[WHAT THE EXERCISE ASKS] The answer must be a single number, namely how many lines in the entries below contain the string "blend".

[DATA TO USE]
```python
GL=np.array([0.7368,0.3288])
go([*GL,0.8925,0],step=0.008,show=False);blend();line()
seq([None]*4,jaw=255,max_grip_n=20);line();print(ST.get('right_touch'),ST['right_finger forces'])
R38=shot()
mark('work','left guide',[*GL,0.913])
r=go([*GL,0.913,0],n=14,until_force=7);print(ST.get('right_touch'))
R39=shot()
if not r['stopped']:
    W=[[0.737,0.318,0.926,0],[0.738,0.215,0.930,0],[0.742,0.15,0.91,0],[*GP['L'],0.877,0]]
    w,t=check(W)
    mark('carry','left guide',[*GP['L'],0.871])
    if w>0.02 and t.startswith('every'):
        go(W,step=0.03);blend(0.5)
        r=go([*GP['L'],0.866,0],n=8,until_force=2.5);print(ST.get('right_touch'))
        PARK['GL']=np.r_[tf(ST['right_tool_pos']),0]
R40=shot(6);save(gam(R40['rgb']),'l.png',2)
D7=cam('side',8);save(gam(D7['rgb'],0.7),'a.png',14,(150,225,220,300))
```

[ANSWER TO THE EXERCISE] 2